SENSOR SWEEP: Existential Dread, Victorian Fictions, Tradition Defying Geniuses, and the Jaded Old Debauchee

Friday , 5, February 2016 8 Comments

Pink Slime Watch (Black Gate) Despair All The Way Down: The Illearth War by Stephen R. Donaldson — “The Illearth War is a story steeped in existential dread. Both inaction and action in the face of soul-crushing evil seem to lead to disastrous ends. To believe or not to believe? To fight or not to fight? To kill or to be killed? Does it make any difference? This is heady stuff for fantasy and bound to put off more casual readers, but Donaldson takes on the debate with conviction and seriousness.”

Appendix N (Wasteland and Sky) The Worm Turns — “Fantasy is more than archaic settings and dialogue. It’s also a genre about superversive ideas and themes, a place for imagination and wonder, and a hope in eternity.”

Vanity of Vanities… (The Lovecraft eZine) — Lovecraft, Nihilism, and Fascism — “Few beings have ever been so impregnated, pierced to the core, by the conviction of the absolute futility of human aspiration. The universe is nothing but a furtive arrangement of elementary particles. A figure in transition toward chaos. That is what will finally prevail. The human race will disappear. Other races in turn will appear and disappear. The skies will be glacial and empty, traversed by the feeble light of half-dead stars. These too will disappear. Everything will disappear. And human actions are as free and as stripped of meaning as the unfettered movements of the elementary particles. Good, evil, morality, sentiments? Pure ‘Victorian fictions.’ All that exists is egotism. Cold, intact, and radiant.”

D&D (Cirsova) Sargon Would Understand Alignment — “Without a natural-order/Christendom vs a moral relativism/feywild dichotomy, notions of law and chaos aren’t going to make much mechanical sense….”

The Classics (SuperversiveSF) Where Religion and Fantasy Meet — “There was no one more suited to attempt Purgatory than Odysseus, and fail. Had Dante even invented another figure, that figure would require his own odyssey, which, to have the same power, would require yet more theological inaccuracies to create dangers against which mortal strength could prevail. Only then could this new Odysseus fail against the supernatural.”

Trends (Misha Burnett) Rumpots, Crackpots, And How Are You, Mr.
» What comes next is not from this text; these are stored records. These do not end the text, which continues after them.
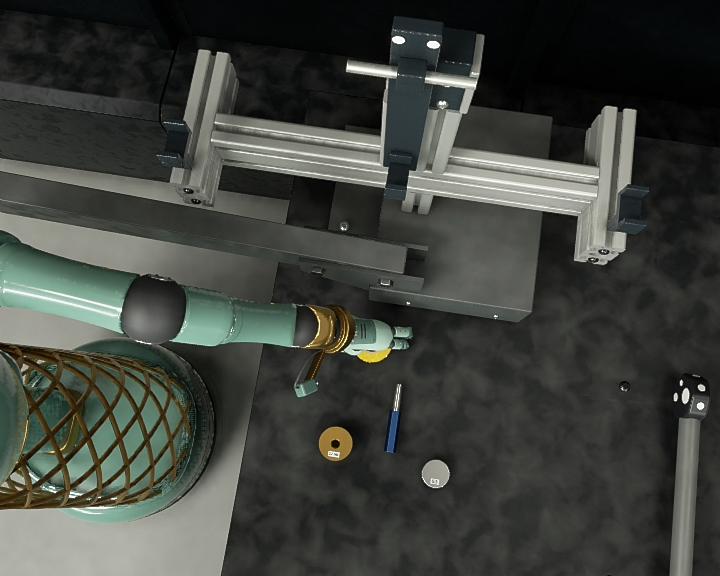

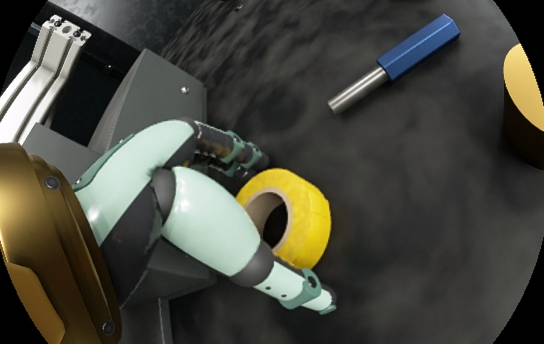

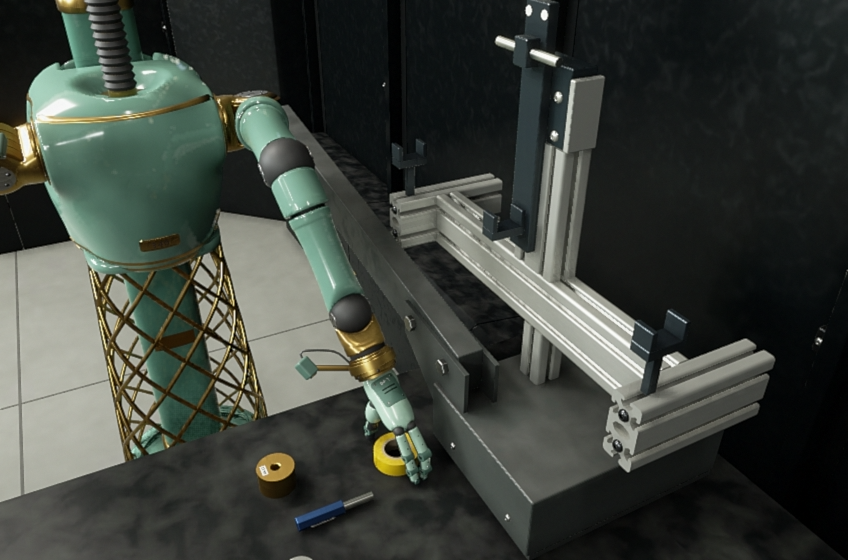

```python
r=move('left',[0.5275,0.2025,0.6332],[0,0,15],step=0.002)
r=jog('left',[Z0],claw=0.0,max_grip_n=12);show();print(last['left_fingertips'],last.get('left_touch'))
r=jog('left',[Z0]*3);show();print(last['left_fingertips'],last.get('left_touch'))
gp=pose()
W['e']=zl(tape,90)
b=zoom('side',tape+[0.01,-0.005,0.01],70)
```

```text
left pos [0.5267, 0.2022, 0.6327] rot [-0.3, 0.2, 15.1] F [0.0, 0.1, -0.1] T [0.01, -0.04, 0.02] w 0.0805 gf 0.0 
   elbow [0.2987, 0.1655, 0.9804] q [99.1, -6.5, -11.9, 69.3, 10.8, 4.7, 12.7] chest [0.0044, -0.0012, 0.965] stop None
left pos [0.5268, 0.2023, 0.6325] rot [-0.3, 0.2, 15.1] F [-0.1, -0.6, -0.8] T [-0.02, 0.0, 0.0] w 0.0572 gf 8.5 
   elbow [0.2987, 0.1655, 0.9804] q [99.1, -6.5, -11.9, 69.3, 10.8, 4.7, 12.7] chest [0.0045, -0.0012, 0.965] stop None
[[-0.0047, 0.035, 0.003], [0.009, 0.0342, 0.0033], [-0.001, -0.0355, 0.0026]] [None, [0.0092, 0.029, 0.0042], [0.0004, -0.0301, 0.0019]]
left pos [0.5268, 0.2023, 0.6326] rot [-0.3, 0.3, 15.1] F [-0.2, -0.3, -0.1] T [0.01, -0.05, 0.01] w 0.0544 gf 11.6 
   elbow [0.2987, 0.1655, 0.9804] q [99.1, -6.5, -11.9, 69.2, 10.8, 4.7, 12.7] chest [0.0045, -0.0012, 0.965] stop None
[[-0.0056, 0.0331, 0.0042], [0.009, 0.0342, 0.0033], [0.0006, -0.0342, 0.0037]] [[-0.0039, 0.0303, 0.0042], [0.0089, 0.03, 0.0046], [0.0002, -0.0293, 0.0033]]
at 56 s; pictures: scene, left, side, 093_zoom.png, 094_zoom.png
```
Wilson? — “Personally, I find the successes of these projects to be very encouraging.  It tells me that following trends is not the only way to reach an audience.  In fact, it’s probably not even the best way.  Instead, follow your heart.  Make the art that you want, the work that satisfies your own soul and gets you excited.  Because it’s likely that what you want is also what other people want, and just ignore the ‘experts’ who want to pontificate about the next big thing.”

Star Wars (Bustle) 9 Star Wars Women Ranked By Character Development, From Aunt Beru To Rey — “‘Development’ can’t always be defined for Star Wars films the same way it is for other movies. Captain Phasma barely speaks and doesn’t have much of a discernible personality. But she shows the progression of the franchise’s attitude towards gender by being a recognizably (yet not at all feminized) female character in a role that would normally be filled by a man.”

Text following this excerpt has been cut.